Eu acho que temos dois enfoques a dar. O primeiro é que estamos em uma fase de mudança de mentalidade. Então, há quem esteja mais convicto de que esse é o caminho e há quem não esteja muito entusiasmado. O segundo enfoque é que realmente os números são muito bons. Temos em São Paulo, por exemplo, que é o carro-chefe da economia do país, aproximadamente 175 Centros Judiciários de Solução de Conflitos e Cidadania (Cejuscs) já instalados. E, em todos os estados, já temos Cejuscs instalados, em alguns mais, outros menos, mas existem em todos. Minha avaliação é muitíssimo positiva. Estamos mudando a mentalidade e essas metas estão se concretizando. Em todo o Brasil, felizmente, estamos com operadores do direito engajados nisso, os juízes, os promotores os advogados e, agora, estamos com duas leis tratando da questão, Lei da mediação e o novo código de processo civil.
O senhor presidiu o Grupo de Trabalho que criou novos parâmetros curriculares na formação de mediadores e conciliadores. Essa unificação também pode ser vista como avanço?
Todas as regiões do Brasil já receberam cursos de conciliação e mediação. Agora, com os novos parâmetros curriculares estabelecidos, fixados pelo Grupo de Trabalho criado pelo ministro Lewandowski exatamente para esse fim, será feita uma formação uniforme em todo o país. A vantagem é que agora há parâmetros para orientar, havendo liberdade para ajustes por parte dos tribunais, desde que obedeçam esses parâmetros básicos. Hoje, temos no Brasil métodos muito diferentes de formação, que chegam a ser divorciados em alguns lugares no país.

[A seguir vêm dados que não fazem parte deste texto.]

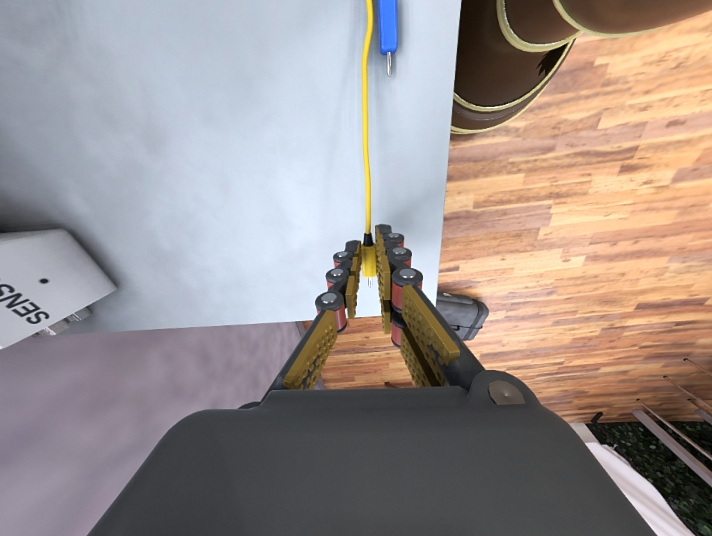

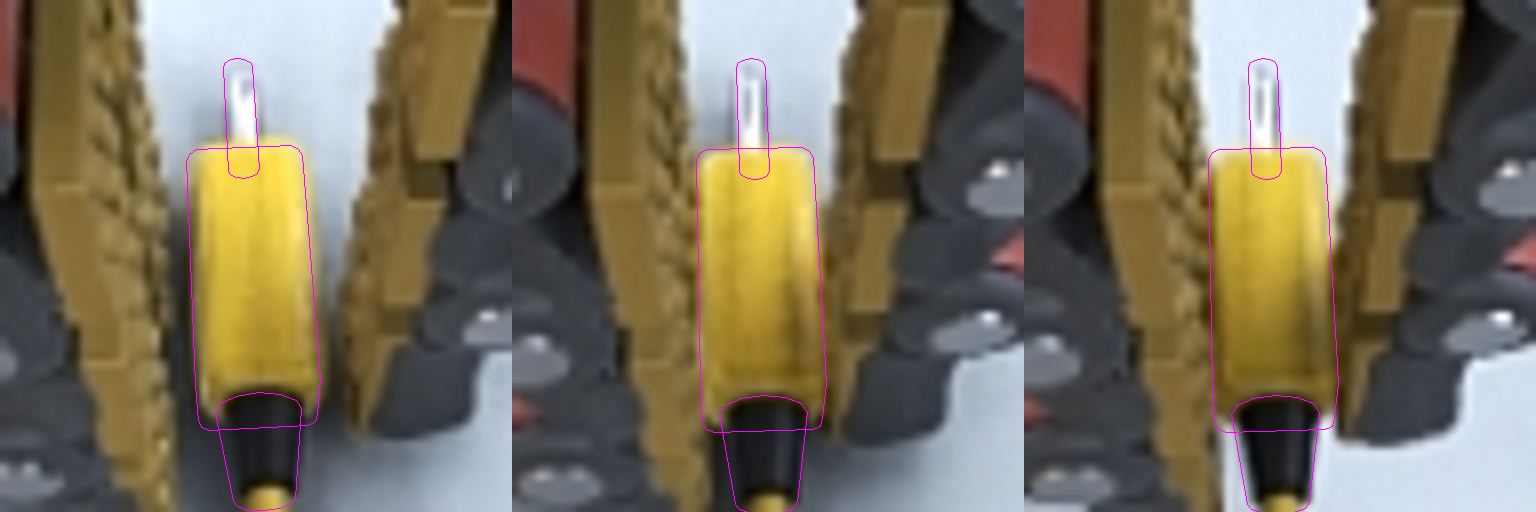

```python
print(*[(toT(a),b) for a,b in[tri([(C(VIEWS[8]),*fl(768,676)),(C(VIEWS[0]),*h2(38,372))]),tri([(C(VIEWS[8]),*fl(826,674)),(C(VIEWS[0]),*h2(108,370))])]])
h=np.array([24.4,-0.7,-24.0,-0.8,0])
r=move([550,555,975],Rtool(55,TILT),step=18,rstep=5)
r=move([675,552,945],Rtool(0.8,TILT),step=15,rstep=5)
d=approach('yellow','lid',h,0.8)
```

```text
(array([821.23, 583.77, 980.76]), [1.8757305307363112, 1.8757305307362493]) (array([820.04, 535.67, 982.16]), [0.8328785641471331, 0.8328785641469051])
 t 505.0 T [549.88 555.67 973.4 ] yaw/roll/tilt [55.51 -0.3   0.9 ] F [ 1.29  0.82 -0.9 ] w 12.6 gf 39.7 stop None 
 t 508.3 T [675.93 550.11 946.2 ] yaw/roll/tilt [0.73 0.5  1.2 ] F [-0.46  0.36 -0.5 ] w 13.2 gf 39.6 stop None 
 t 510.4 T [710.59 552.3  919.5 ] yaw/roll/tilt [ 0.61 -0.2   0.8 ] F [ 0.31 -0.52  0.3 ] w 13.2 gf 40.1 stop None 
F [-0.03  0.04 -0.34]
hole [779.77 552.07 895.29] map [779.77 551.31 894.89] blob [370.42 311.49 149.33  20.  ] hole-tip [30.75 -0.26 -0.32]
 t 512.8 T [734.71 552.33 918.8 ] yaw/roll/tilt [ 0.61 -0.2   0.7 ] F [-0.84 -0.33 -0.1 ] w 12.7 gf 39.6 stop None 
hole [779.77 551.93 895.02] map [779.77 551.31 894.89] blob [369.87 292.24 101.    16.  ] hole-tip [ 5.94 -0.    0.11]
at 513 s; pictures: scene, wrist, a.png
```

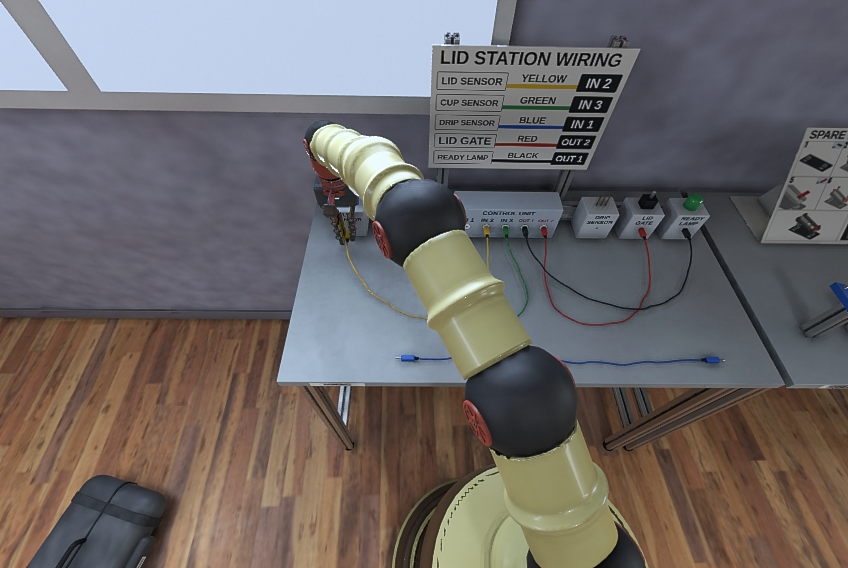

No que o Brasil precisa ainda avançar nesse quesito?
Eu creio que a mudança de mentalidade é a principal questão e penso que o caminho está nas universidades. No ano que vem, muito provavelmente, teremos que dar uma atenção especial ao currículo das faculdades de Direito. Porque se antes era uma questão opcional, agora não. Para os alunos de faculdade temos de ensinar Direito e o Direito agora diz que a solução de conflitos é lei. Não se trata só de uma política do CNJ. Será que as faculdades não vão ensinar a nova Lei de Mediação e o novo Código de Processo Civil? Essa fase inicial de mudança de mentalidade, com muita convicção, foi vencida e as novas leis provam essa grande vitória. Em todos os tribunais já existem os Núcleos Permanentes de Solução de Conflitos, também previstos com muito mérito na Resolução CNJ n. 125, que são a cabeça, a gerência dos Cejuscs de cada tribunal. O que precisamos agora é aperfeiçoar o sistema.

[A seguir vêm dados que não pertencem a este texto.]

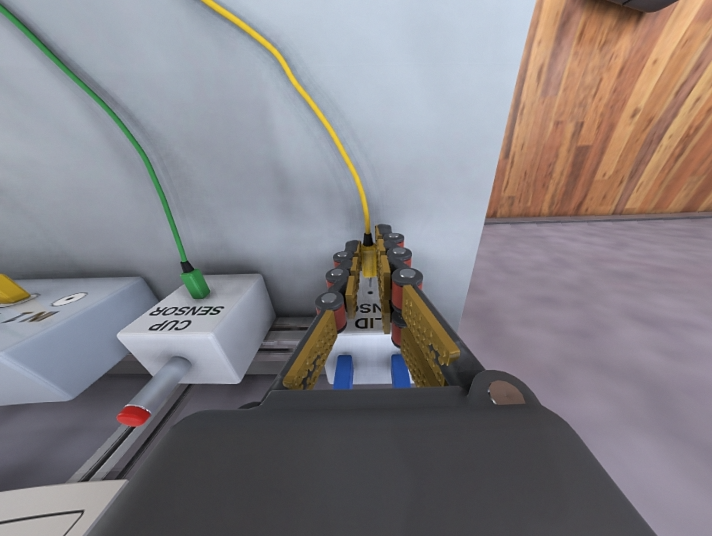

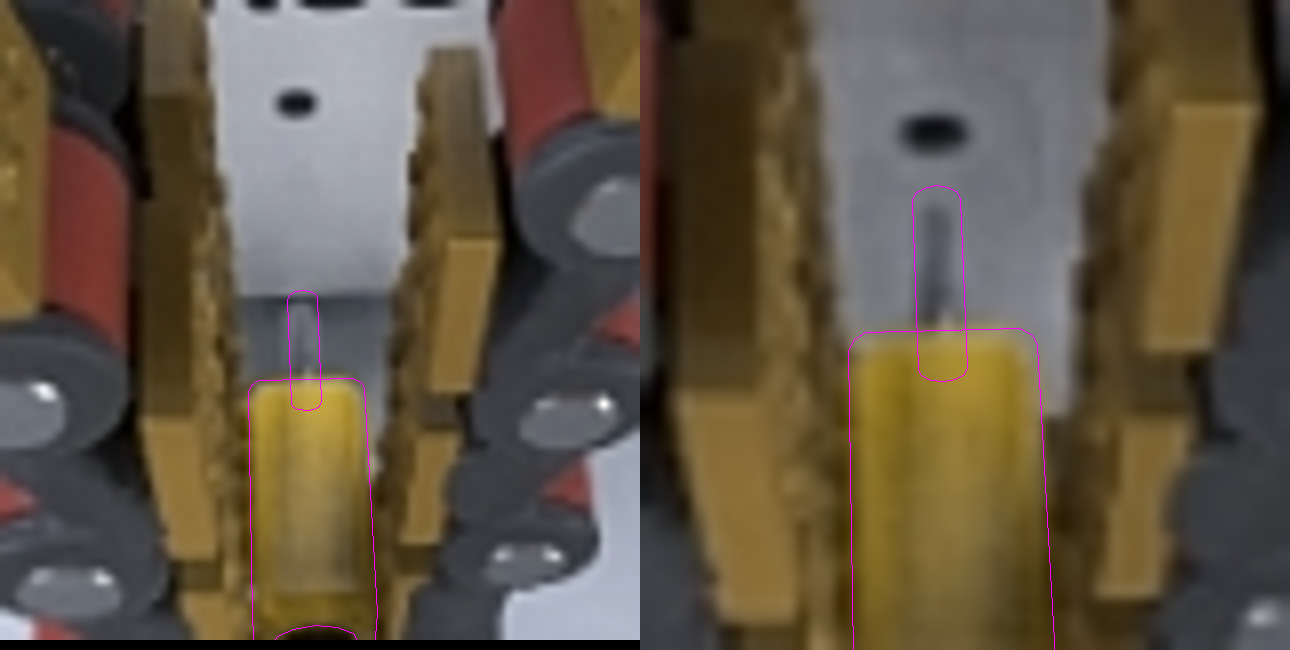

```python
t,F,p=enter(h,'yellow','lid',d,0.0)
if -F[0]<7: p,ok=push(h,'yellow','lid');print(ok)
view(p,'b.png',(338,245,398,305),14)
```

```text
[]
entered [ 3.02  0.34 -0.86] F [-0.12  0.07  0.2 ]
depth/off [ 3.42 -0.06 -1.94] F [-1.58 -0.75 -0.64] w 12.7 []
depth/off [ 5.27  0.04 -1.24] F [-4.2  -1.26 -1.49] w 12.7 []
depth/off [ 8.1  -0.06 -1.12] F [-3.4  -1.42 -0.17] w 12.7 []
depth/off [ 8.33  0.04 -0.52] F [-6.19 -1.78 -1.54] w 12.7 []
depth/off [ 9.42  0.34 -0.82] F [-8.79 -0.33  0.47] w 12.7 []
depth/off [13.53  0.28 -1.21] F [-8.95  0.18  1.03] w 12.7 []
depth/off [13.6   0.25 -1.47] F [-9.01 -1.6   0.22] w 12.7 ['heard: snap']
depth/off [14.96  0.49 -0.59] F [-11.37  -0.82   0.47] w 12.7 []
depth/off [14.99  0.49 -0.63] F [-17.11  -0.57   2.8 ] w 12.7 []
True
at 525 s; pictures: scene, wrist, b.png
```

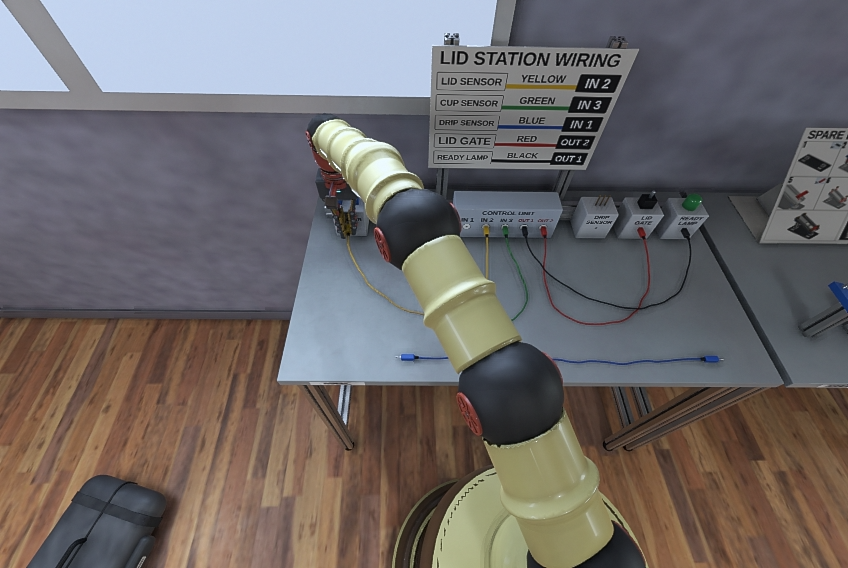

Qual o futuro da conciliação no Brasil?
Creio que se ela não é a alternativa, é uma das alternativas. Creio que essas práticas vão cada vez mais se aperfeiçoar, se instalar e ficar conhecidas. Porque é um método simples e barato para as partes e para o Estado em termos de tempo e de custos. Li em uma revista nesta semana uma reportagem muito interessante sobre as empresas que estão ouvindo os consumidores e modificando suas estruturas internas para atender os usuários. É isso. Precisamos ter mais diálogo, troca positiva de impressões, fazer às vezes troca de posições para que um pense com a perspectiva do outro. Dessa forma, teremos cada vez mais não só a solução da lide, mas também do conflito. Teremos a pacificação social que se busca. Nós precisamos chegar lá para reduzir esse número de processos que temos no país.